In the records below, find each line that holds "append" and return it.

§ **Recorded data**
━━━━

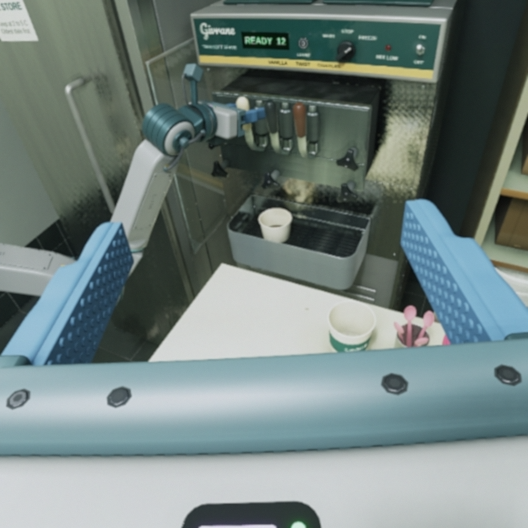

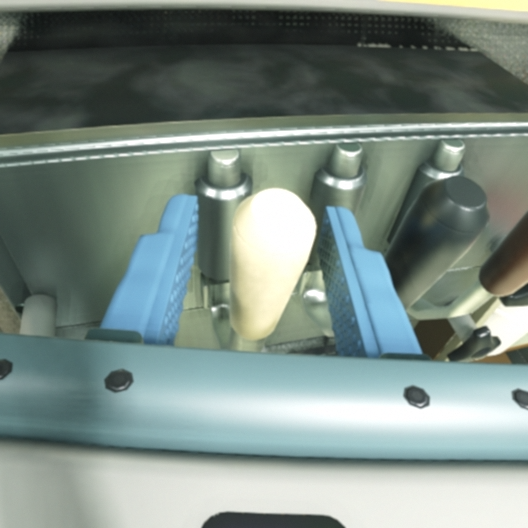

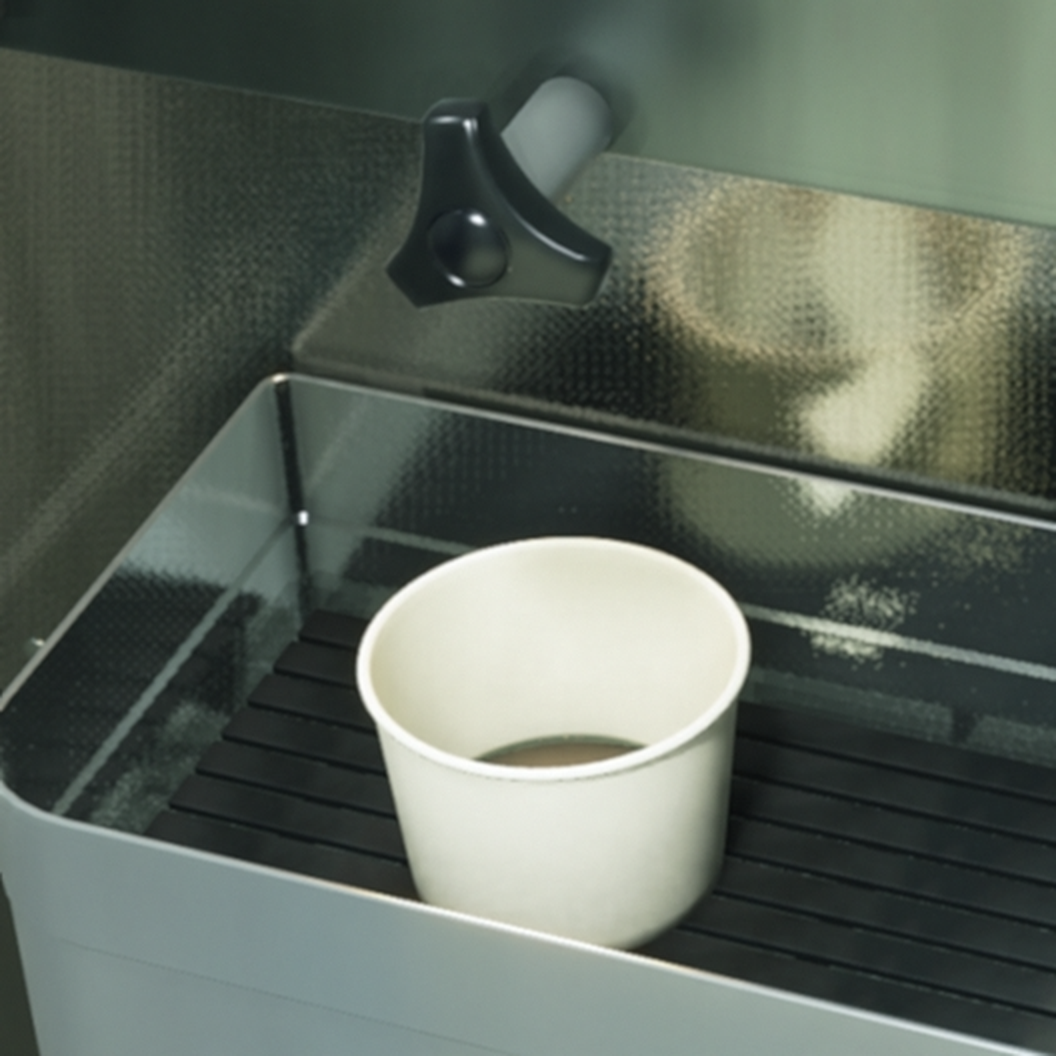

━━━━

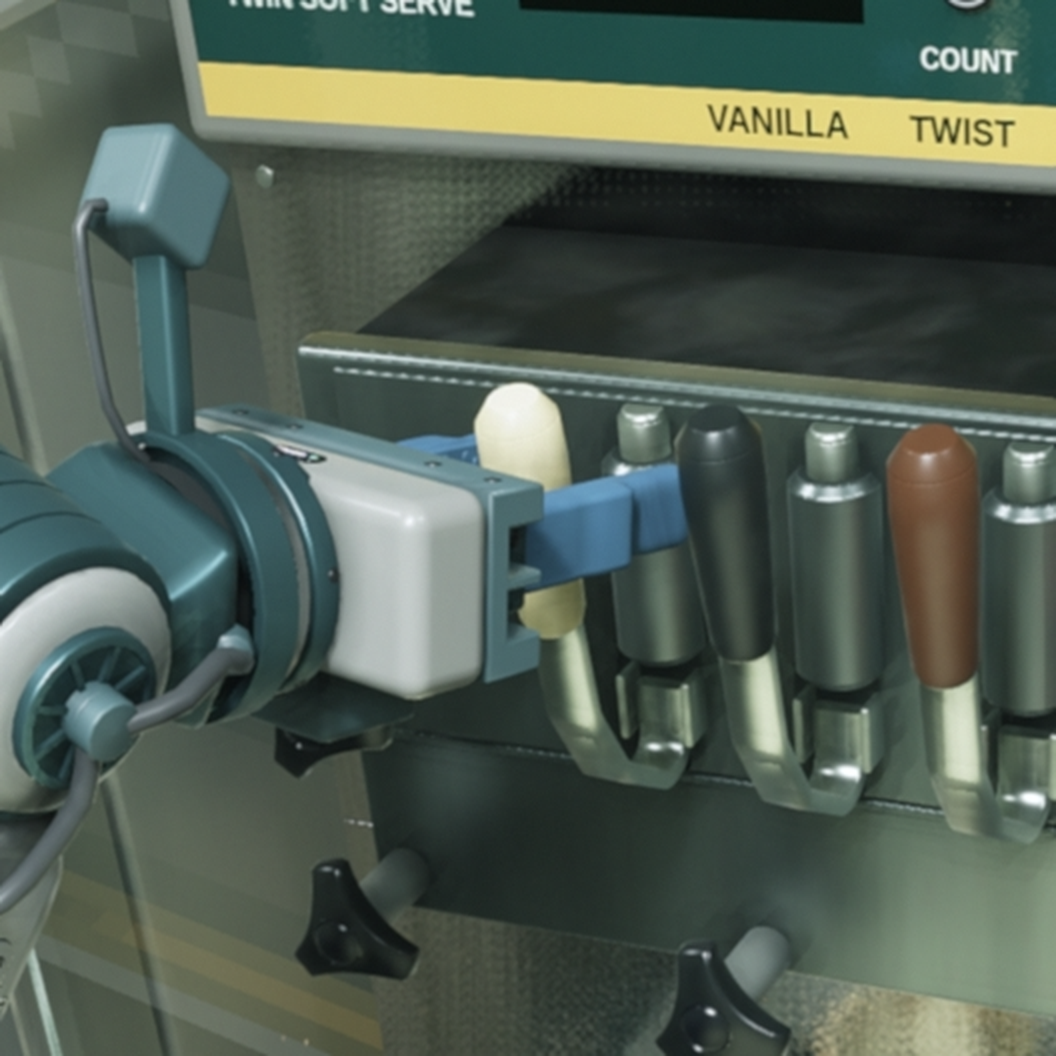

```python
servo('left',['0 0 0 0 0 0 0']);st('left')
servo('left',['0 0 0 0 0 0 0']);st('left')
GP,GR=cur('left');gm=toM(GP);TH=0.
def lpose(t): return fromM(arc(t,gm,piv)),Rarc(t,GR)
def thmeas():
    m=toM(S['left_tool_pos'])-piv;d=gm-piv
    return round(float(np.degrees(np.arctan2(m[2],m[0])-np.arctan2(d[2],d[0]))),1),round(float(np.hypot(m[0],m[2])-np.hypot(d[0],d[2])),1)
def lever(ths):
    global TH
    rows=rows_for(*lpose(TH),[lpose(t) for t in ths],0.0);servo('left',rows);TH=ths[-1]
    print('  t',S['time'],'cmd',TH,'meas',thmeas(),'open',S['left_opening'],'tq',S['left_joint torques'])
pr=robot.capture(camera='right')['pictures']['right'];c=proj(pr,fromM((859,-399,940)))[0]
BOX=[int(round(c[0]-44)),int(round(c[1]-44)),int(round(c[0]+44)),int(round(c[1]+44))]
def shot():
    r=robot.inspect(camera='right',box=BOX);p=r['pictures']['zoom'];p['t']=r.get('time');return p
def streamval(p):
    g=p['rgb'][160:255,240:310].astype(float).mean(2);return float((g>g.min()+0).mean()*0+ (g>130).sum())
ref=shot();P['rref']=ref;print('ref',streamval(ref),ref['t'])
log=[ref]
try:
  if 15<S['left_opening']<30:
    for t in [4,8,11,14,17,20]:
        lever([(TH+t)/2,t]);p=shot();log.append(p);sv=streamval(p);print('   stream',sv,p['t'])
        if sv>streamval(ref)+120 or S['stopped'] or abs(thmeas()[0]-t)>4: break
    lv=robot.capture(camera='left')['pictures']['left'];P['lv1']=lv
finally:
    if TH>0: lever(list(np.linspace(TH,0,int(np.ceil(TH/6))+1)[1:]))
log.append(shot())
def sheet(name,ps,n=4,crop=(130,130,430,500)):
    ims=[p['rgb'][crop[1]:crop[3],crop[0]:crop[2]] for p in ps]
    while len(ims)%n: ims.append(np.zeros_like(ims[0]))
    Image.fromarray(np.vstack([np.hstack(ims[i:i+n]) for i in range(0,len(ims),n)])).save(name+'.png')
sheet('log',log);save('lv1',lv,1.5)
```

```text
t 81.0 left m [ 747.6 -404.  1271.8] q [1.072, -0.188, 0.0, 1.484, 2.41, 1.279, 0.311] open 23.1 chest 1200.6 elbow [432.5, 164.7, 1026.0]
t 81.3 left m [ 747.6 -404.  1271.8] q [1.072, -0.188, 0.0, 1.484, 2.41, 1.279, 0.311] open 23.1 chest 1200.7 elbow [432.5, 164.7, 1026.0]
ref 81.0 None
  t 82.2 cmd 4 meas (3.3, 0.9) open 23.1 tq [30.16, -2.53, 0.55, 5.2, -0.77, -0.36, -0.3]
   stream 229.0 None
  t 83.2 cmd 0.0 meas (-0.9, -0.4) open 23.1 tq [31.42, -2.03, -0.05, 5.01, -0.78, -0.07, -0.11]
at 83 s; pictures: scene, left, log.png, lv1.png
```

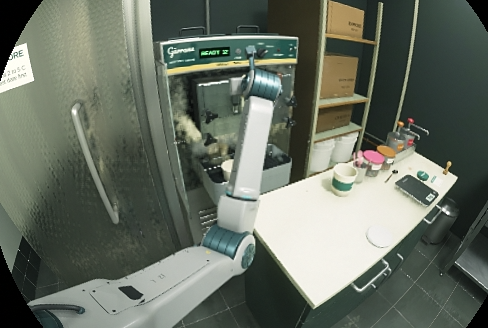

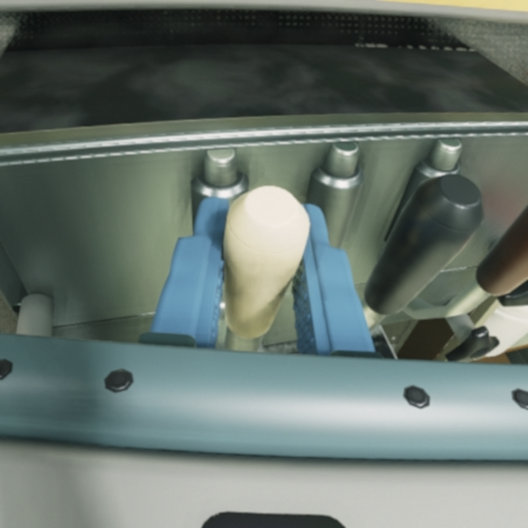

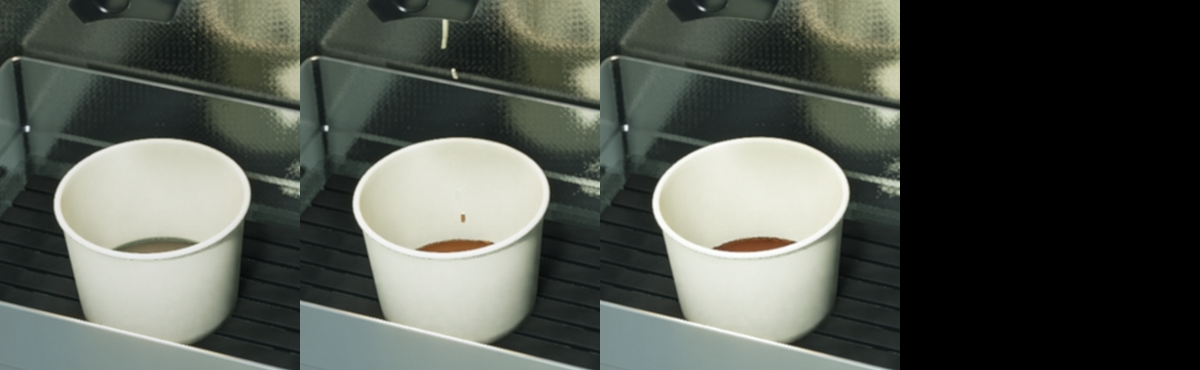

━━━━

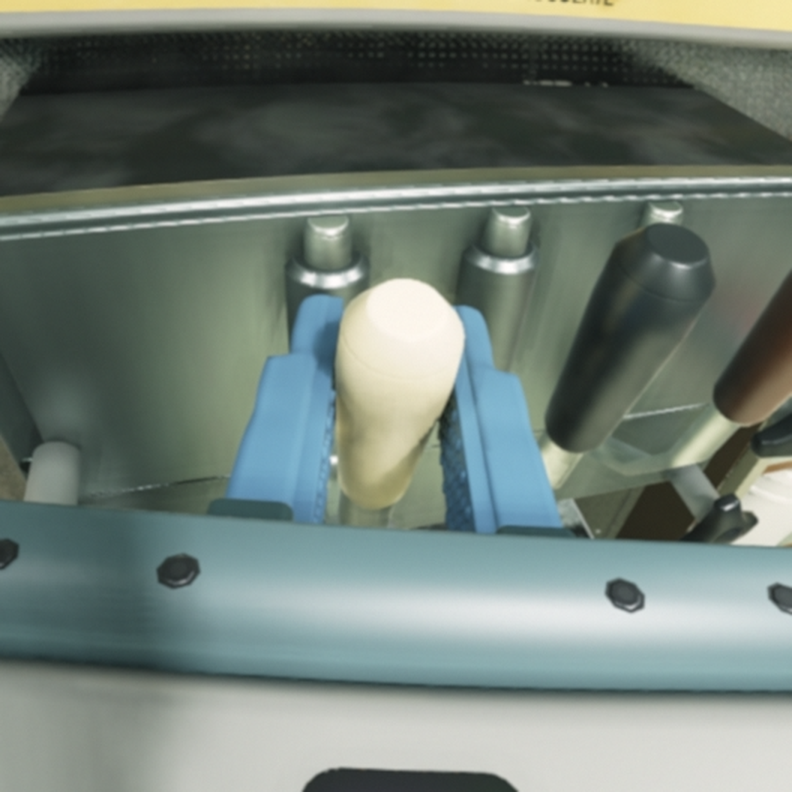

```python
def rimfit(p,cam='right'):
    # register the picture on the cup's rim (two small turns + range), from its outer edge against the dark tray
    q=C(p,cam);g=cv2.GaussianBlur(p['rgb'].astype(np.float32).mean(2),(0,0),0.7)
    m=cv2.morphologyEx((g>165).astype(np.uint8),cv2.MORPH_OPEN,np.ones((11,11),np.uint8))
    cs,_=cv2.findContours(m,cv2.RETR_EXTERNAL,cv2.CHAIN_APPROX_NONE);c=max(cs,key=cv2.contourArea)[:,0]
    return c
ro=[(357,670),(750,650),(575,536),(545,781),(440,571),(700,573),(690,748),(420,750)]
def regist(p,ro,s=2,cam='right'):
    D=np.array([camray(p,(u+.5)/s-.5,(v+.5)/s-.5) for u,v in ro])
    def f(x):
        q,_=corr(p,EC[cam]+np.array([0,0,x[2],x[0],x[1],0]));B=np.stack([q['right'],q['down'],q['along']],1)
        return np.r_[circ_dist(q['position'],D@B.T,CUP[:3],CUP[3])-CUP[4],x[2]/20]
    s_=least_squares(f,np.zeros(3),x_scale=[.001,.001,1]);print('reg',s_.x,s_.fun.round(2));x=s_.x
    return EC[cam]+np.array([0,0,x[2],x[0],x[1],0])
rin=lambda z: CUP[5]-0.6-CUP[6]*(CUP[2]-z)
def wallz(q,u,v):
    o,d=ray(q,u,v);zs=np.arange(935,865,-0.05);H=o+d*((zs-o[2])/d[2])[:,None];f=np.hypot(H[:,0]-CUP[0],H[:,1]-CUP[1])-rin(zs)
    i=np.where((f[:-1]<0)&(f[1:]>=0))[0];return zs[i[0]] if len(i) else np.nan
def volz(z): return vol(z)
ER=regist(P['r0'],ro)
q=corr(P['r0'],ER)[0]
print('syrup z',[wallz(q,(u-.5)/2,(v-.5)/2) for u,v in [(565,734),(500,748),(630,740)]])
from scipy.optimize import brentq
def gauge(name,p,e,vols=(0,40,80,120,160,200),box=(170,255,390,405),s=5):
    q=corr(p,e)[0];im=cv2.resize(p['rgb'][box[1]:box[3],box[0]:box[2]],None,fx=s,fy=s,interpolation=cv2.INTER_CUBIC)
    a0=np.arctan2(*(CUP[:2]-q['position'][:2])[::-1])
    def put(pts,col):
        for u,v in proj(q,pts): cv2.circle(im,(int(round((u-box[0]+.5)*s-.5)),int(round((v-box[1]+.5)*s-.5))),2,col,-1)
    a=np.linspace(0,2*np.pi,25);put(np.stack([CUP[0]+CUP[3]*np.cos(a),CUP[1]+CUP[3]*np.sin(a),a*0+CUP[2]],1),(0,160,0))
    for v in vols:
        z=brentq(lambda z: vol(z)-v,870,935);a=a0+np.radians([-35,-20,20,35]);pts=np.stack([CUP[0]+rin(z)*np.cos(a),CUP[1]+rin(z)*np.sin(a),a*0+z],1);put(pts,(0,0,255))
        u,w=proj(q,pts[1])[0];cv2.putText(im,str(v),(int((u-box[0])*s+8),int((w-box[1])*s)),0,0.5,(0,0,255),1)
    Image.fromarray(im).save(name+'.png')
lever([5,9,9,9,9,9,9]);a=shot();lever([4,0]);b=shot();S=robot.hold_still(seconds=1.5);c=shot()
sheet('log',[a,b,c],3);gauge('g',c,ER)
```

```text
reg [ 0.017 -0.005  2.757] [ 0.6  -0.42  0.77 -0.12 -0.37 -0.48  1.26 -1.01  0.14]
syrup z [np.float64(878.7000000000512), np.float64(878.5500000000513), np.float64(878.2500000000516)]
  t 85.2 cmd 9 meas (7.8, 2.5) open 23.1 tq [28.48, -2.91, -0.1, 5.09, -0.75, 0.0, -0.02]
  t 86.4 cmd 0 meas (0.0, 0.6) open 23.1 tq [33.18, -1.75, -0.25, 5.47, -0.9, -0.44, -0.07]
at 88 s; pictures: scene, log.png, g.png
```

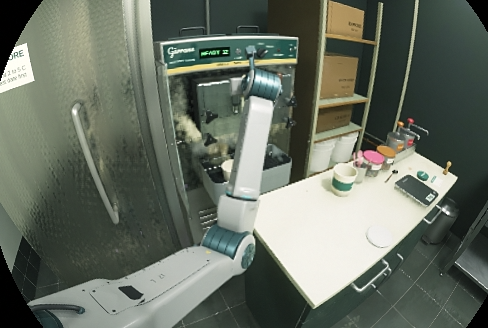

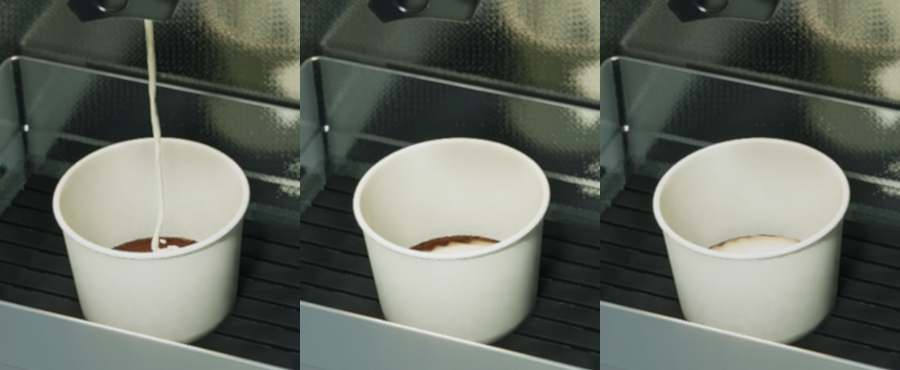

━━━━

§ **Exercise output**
        lever([(TH+t)/2,t]);p=shot();log.append(p);sv=streamval(p);print('   stream',sv,p['t'])
log.append(shot())
    while len(ims)%n: ims.append(np.zeros_like(ims[0]))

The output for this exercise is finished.